For the first two-thirds of Redshirts the thought recurs that it’s either the most intriguing piece of SF you have read in a long time or else a sad waste of dead tree. The set-up has replacement crew-members on a starship slowly noticing strange events occurring – especially to those who attract the attention of senior officers and are as a result assigned to accompany them on away missions, where, invariably, one of the minions is at best badly injured, at worst killed. So far, so interesting.
The trouble is that the main characters are barely worthy of the name, being more or less indistinguishable. Moreover we are treated to various mundanities of their lives normally omitted in fiction. Yes, they are supposed to be walk-on parts in a different narrative, a bad Science Fiction TV series from our time, and hence might be expected not to be fully fleshed – but they are the main characters in ours and doesn’t the reader always deserves more? Moreover, dialogue is rendered as “Dahl said,” “Duvall said,” “Hester said” etc making it feel like a shopping list. In addition the prose rarely rises above the leaden and workmanlike.
And yet the text plays games with narrative and with the reader, features characters who become aware of themselves as players in a story and who take steps to alter their fate. There is even a false ending, allowing Scalzi to address the reader directly.

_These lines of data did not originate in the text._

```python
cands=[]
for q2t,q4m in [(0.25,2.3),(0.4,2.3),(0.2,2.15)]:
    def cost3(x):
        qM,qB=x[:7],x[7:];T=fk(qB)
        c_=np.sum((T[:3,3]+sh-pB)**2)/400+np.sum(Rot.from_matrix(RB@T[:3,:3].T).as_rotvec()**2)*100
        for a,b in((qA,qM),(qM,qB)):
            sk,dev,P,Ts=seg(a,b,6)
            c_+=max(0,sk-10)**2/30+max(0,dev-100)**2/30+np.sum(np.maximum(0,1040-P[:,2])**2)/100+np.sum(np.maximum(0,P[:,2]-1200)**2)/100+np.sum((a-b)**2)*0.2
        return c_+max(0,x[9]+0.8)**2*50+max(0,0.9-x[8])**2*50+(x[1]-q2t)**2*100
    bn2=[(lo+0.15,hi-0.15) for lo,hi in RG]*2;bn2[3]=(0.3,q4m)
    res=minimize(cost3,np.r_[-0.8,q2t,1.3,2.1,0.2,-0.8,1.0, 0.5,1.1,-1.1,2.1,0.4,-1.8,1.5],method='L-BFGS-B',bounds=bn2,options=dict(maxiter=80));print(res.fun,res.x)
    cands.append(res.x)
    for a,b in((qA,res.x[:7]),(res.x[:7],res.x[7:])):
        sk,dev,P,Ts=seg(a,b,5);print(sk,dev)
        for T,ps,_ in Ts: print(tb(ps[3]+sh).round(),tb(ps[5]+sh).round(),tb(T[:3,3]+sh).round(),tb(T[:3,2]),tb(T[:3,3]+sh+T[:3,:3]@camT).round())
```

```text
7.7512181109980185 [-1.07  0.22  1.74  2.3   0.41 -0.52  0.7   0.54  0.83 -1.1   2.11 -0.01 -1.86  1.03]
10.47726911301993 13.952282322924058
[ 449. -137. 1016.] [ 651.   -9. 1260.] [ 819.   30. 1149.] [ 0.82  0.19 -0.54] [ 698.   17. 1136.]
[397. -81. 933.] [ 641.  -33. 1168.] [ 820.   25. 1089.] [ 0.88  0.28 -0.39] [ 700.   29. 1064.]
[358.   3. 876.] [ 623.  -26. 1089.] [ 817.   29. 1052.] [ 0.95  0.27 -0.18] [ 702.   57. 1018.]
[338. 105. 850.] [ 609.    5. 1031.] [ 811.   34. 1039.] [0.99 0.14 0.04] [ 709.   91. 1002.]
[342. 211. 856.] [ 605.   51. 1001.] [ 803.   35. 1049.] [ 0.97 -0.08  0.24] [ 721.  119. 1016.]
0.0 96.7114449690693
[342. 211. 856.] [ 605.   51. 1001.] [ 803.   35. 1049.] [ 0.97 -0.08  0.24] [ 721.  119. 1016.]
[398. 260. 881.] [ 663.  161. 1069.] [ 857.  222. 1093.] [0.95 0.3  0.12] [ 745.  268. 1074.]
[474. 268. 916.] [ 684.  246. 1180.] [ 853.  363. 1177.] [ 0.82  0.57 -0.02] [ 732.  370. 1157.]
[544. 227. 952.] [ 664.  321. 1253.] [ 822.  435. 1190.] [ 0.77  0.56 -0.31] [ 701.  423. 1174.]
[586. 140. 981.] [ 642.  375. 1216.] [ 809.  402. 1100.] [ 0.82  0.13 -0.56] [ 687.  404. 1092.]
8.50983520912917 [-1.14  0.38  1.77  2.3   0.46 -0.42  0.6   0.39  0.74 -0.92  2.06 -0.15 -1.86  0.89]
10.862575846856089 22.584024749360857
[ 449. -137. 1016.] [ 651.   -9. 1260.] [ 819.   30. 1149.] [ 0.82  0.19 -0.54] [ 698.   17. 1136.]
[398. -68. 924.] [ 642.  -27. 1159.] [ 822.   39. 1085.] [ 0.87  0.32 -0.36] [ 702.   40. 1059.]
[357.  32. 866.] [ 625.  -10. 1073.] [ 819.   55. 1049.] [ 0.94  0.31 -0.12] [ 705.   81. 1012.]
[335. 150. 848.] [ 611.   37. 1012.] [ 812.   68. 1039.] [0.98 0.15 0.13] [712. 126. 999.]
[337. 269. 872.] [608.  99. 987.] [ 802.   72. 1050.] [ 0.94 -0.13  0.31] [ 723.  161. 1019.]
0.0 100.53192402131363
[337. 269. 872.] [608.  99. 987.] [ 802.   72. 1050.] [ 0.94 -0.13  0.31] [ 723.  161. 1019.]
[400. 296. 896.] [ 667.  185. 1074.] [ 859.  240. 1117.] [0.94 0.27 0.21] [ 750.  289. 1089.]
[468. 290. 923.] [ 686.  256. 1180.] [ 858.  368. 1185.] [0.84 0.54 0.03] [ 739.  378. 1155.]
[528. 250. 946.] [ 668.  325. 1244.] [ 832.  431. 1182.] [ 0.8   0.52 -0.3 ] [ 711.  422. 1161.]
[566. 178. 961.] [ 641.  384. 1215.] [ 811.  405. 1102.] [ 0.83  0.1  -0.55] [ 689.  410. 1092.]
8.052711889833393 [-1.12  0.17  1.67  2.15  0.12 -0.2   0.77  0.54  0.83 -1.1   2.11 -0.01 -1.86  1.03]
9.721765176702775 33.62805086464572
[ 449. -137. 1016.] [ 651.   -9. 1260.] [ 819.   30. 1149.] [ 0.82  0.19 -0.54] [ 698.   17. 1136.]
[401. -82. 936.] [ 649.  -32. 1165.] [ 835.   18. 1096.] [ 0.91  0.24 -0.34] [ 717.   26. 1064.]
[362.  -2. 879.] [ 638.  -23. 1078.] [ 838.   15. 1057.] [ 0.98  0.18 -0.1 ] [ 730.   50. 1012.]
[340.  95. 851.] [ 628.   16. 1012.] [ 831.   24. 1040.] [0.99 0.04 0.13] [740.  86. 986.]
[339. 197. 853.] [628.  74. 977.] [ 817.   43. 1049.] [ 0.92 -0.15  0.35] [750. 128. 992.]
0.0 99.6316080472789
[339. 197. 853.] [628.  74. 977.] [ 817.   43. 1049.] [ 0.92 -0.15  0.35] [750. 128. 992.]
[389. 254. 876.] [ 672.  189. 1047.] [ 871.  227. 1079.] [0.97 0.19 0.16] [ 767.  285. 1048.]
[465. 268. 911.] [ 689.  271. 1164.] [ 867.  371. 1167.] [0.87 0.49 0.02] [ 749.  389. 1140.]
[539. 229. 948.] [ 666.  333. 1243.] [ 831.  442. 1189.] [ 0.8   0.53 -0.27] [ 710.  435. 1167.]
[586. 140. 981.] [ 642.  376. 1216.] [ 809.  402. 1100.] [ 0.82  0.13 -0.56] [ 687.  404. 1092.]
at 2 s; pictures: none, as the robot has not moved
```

Viewers of a certain 1960s US TV SF series – which bears a superficial resemblance to the scenario here – may have noticed certain …. illogicalities. Scalzi clearly enjoys laying out the faults, the playing fast and loose with the laws of Physics, the lack of internal consistency, the black box resolutions, which can plague such an enterprise. It is generally not regarded as a good idea for a Science Fiction novel explicitly to refer to SF, yet given the subject matter here it would be remiss not to. Indeed the plot of Redshirts depends on it.
After the amended ending – and making up the last third of the novel Redshirts as an entity – we have no less than three codas, subtitled first person, second person, third person, each narrated in its subtitular mode, respectively by the writer of, and two of the actors in, the TV series. These comment on, illuminate and extend what has gone before. The writer is not cheered by criticism distinguishing between bad writing and being a bad writer, the two actors find their destiny in life. While the codas’ styles are disparate, and thus a welcome relief, the last still has dialogue framed like a shopping list. Crucially though, the characters in them feel real.
In the main narrative Scalzi shows he can do bad writing very well. (Now there’s a back-handed compliment.) If you don’t know what’s to come in the codas, though; if you’re not, say, reading Redshirts for review, that could be a fairly large hurdle to overcome.